Девушка-художница чуть виновато, но с вниманием посмотрит мне в глаза. Хватит ли у меня сил хотя бы попытаться понять? Или с догматизмом интеллектуала я скривлюсь и пробурчу что-то про коричневые орды? Интересно, а на что она рассчитывала? Миллионы и моих соотечественников погибли от этих униформ и касок!
Осудить я всегда успею, поэтому не буду спешить. Возьму Кэтрин за руку, прогуляюсь по набережной Рейна, покормим чаек, поговорим ни о чём. Пусть сам язык вплетает нас в говорение, чтобы меньше чувствовать свою заброшенность.
Поднимемся на Кёльнский собор. Полторы сотни метров над землёй сблизят нас. Акцент собеседника не заметен на такой неуютной высоте. Наше радужное или преступное прошлое не давит на нас. Мы не будем говорить о бомбардировке Дрездена союзной авиацией. Не вспомним, как от жуткой жары в бомбоубежищах люди таяли на глазах, пропитывая на метр в глубину своей влагой почву. Как низколетящие "Мустанги" расстреливали всё, что двигалось на несгоревшем берегу Эльбы, где после ужасной ночной бомбардировки сгрудились оставшиеся в живых. Двести пятьдесят тысяч убитых за четырнадцать часов - это останется для нас сухой статистикой. Мы не вспомним: раздел Польши, совместный парад в Брест-Литовске, общие танковые ученья в тридцать пятом под Казанью, свои и чужие концлагеря. Мы не ввяжемся в полувековой спор, напомнив Холокост, Хатынь, Бабий Яр...
Мы не воевали, не сходили с ума, не бомбили города, не бились за Москву и за Берлин. Мы не при чём! У нас нет истории, у нас есть маленькая новелла жизни вдвоём.

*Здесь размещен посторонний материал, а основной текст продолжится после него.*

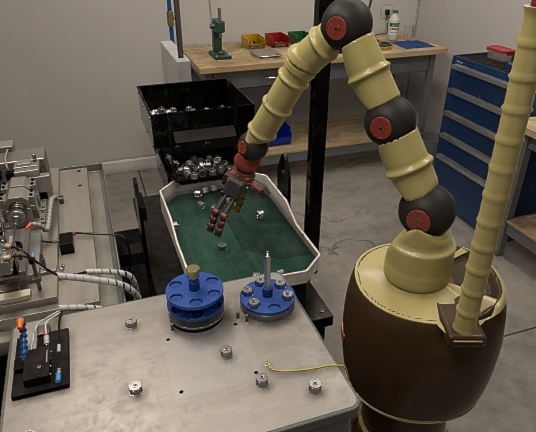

Ветер подчеркнёт уязвимость друг друга. Молчание подтвердит нашу идентичность. Но это не отменяет того, что нам никогда, ни при каких условиях не понять друг друга, как только мы начнём говорить. Ах, чёрт! Это святое право на дистанцию!

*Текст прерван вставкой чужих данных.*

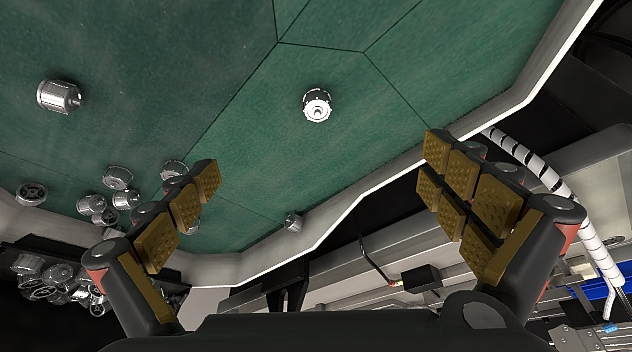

Смотрим с высоты на гружёные баржи, плывущие в вечно нейтральную Швейцарию, где барометр постоянно спокоен, где всегда предпочтителен сон без сновидений. Сон, не рискующий быть вещим и ни к чему не обязывающий.
Дух здешних мест явится мне ночью. Он коснётся меня ветром с востока, шумом сосен, душистой наволочкой. Он растворится в утреннем кофе, в свежих газетах, в гравии садовой дорожки. Он смотрит на меня глазами Кэтрин. Он играет со мной преданной немецкой овчаркой. Разговаривает чайками, шорохом шин, ночными гудками локомотивов. Он подарит мне надежду на то, что я стану настоящим другим...
Кэтрин даст успокоительное, измерит мне температуру, покачает головой...
Но я спокоен. Мне не страшно, что воды Рейна несут моё время к смерти. Когда-то всё в точности повторится в вечном возвращении. И я стану своим для Кэтрин, своим для себя, забыв, что хотел стать другим.